Сам не понимая, для чего он это делает, Блоквил направился к высокому шатру главнокомандующего. Шатер стоял на прежнем месте. Выходит, пошедшие в атаку туркмены, хоть и проникли в глубь войск, до высокого шатра так и не добрались, повернули обратно.
Пройдя шагов пятьдесят, Блоквил стал свидетелем удивительного события. Подросток лет пятнадцати-шестнадцати сидел на корточках на насыпи на краю ямы, вырытой в качестве укрытия.
Блоквилу было известно, что среди иранских воинов были и люди старше шестидесяти лет, одущие на службу ради заработка военных, и подростки лет пятнадцати-шестнадцати, пошедшие в армию добровольно либо взятые на службу вместо кого-нибудь. Он много раз сталкивался с ними лицом к лицу.
Но щупленький юноша, сидящий на корточках, казался гораздо младше своих лет. Мальчик чем-то увлеченно занимался.
Блоквилу стало интересно, чем это он увлекся на месте, где только что прошли конские копыта. Ширинка штанов подростка была мокрой. Было похоже, что он не может удержать мочу, из глины, замешенной на собственной моче, он вылепил пушку с длинным дулом. А теперь из остатков глины собирался вылепить снаряд.
Наблюдая за действиями подростка, который не обращал никакого внимания на подошедшего к нему человека, Блоквил сделал вывод, что от недавнего грохота пушек, криков людей, сносивших друг другу головы, мальчик тронулся умом.
— Как тебя зовут, сербаз?
Мальчик сербаз ничего не ответил.

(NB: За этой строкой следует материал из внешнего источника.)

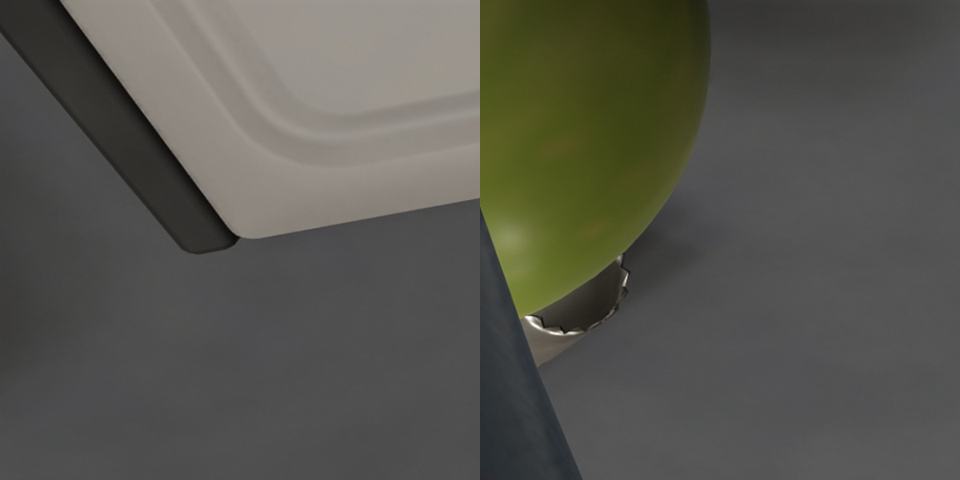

Он посмотрел на француза глазами несчастного ребенка. Блоквил подумал, что мальчик, видимо, забыл даже собственное имя. Юный сербаз опередил вопрос незнакомого человека:
— Я вылепил пушку, агабек. А теперь хочу сделать для нее снаряд, агабек. Только моя пушка получилась не желтой, а черной. Посмотри на нее. Это Исфаганская пушка. Если начнется война с туркменами, я пойду с ней в бой. Жаль только, у меня не хватило мочи, чтобы слепить снаряд. Ты бы пописал на этот песок, агабек! — Мальчик протянул Блоквилу ладонь, на которой лежал неслепившийся комок глины.

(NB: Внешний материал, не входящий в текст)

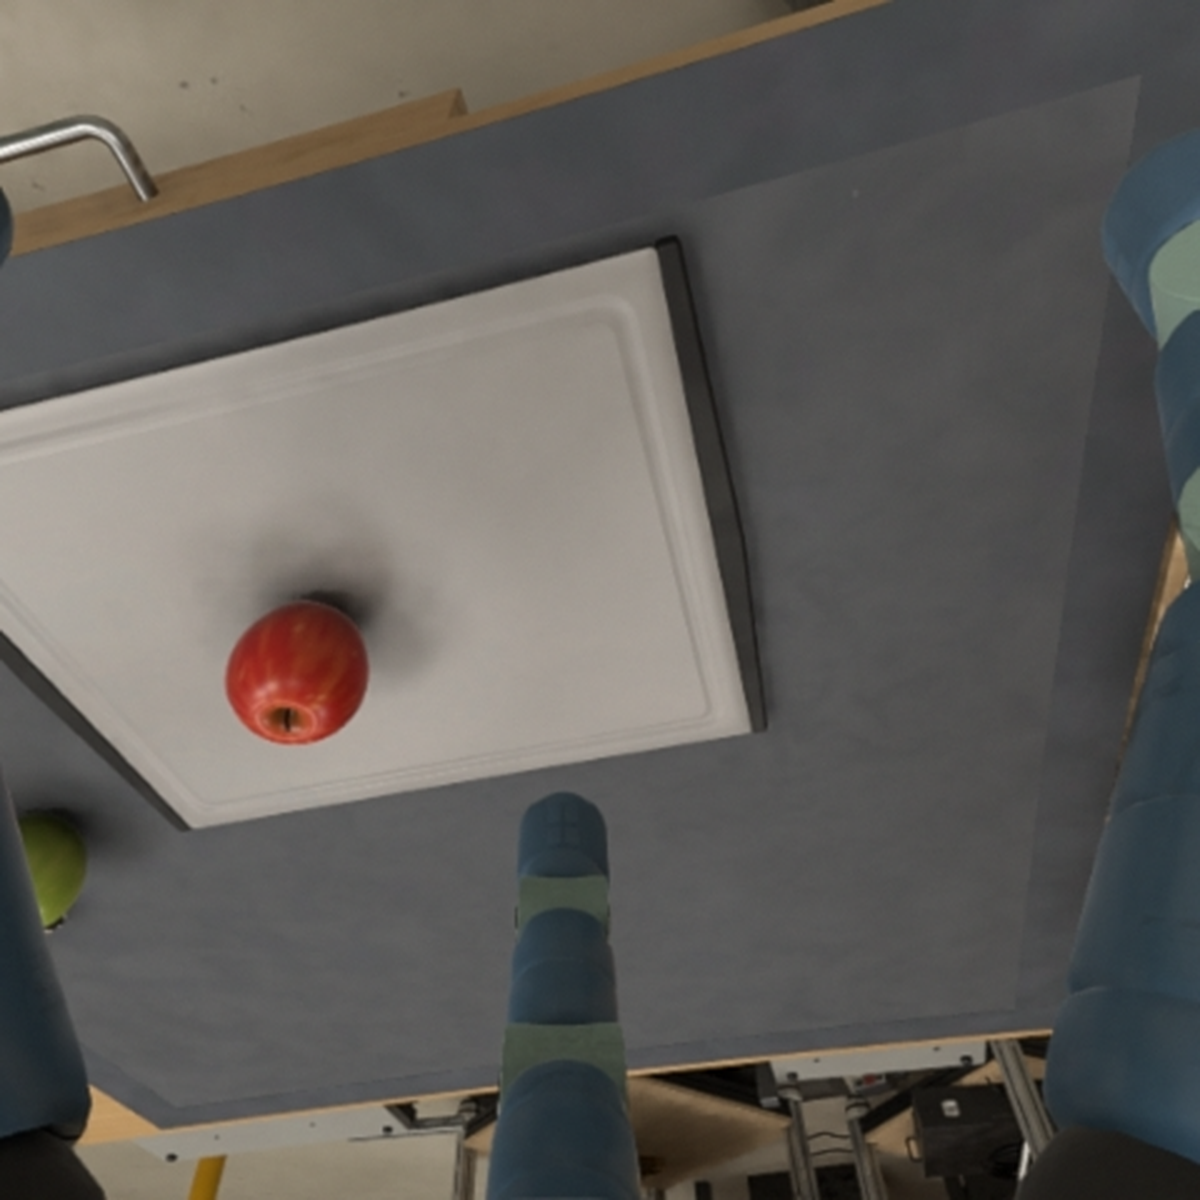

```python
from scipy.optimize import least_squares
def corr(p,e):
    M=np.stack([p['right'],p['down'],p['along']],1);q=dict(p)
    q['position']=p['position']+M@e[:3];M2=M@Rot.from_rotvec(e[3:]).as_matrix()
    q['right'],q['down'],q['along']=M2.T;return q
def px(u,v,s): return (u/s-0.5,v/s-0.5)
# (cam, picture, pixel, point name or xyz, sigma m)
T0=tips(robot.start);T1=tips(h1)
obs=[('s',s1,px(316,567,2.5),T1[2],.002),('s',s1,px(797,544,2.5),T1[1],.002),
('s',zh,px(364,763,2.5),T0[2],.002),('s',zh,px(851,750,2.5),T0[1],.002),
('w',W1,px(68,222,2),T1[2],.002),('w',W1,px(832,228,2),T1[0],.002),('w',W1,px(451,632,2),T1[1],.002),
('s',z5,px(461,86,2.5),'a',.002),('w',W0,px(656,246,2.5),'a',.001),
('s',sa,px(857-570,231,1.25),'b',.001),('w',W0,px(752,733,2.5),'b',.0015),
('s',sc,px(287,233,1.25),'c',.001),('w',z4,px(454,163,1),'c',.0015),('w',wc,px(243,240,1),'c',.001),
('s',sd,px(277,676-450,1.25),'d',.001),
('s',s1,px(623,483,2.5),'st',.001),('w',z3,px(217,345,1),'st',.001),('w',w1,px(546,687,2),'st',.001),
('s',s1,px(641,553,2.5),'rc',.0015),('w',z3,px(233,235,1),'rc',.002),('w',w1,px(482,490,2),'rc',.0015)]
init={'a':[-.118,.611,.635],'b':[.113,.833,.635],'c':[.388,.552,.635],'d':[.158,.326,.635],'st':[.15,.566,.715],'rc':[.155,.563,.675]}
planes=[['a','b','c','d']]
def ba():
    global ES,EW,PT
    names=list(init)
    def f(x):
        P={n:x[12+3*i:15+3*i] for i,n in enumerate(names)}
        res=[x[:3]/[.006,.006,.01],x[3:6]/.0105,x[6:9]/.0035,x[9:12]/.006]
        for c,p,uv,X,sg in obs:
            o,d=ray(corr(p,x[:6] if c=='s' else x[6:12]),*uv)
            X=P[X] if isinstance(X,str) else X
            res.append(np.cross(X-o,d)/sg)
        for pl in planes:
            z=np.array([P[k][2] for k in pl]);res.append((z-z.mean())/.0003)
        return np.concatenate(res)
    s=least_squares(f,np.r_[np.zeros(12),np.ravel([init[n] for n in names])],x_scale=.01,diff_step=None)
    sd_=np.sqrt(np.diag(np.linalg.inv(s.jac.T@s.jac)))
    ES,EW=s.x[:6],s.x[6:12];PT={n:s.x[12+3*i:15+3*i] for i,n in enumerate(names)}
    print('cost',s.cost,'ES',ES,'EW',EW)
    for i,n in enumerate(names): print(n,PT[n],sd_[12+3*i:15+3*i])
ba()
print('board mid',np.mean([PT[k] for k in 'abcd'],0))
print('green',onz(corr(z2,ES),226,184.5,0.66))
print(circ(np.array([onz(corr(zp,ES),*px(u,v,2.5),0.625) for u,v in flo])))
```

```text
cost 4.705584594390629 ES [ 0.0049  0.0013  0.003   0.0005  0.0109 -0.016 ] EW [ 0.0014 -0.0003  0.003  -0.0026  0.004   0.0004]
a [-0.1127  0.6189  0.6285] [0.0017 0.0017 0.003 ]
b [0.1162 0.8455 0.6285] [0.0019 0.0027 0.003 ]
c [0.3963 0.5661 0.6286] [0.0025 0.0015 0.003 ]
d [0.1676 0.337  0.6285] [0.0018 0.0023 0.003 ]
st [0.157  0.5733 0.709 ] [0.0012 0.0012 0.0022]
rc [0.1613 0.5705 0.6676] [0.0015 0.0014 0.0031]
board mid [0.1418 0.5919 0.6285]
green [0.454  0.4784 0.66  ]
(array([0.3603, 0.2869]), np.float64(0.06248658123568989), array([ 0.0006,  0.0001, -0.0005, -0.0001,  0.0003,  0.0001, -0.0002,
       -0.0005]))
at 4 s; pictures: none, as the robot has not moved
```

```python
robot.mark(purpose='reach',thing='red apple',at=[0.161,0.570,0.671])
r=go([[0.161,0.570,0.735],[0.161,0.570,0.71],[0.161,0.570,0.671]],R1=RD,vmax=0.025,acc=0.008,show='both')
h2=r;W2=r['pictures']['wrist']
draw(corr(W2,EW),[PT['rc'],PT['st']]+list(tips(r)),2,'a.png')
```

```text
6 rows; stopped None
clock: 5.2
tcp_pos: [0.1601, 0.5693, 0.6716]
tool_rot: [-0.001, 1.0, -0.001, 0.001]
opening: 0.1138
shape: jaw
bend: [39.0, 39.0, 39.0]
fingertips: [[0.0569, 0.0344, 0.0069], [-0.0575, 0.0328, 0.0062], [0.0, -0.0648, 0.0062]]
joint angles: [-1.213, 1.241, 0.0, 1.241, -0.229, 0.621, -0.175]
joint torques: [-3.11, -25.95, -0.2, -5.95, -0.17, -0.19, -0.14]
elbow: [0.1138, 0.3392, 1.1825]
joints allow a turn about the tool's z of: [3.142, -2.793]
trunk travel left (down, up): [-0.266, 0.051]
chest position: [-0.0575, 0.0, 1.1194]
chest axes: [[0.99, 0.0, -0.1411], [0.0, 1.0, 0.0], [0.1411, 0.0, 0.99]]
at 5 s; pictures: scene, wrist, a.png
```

Блоквилу стало жаль мальчика, но он продолжил свой путь, не выполнив его просьбы. “Ну да, конечно, ваши медные трубы сделали свое дело, может, теперь глиняные пушки принесут победу!”
Подойдя поближе к высокому шатру Хамзы Мирзы, Блоквил понял, что последний налет туркменских всадников нанес гаджарскому войску непоправимый урон. Рядом с шатром были уложены несколько трупов. Блоквил знал, что к высокому шатру обычно сносят тела высших офицеров, и стал искать среди покойников знакомые лица. Но он не увидел среди погибших ни одного знакомого. Его взгляд задержался на четвертом с краю трупе. Из-под разодранной рубахи мертвеца вывалились окровавленные внутренности. Никому и в голову не пришло прикрыть этот ужас.

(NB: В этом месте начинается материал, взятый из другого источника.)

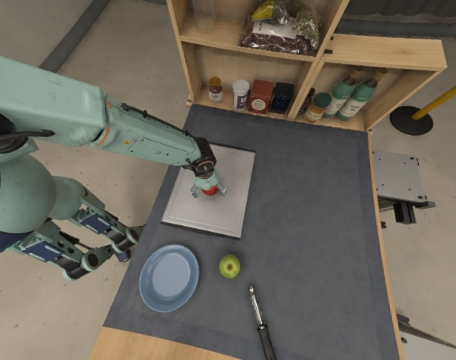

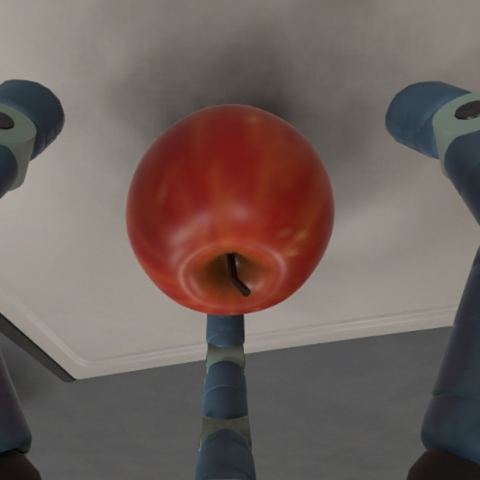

Блоквил посмотрел по сторонам. Возле высокого шатра стояли приближенные главнокомандующего, лица у всех были опущены. Француз представил Хамзу Мирзу сидящим внутри шатра в глубокой печали и раздумьях. Ему было бы интересно узнать, о чем сейчас думает полководец. Понимая, что на этот вопрос он не услышит ничего вразумительного не только от главнокомандующего, но и от остальных, Блоквил пошел обратно, к своей запыленной палатке.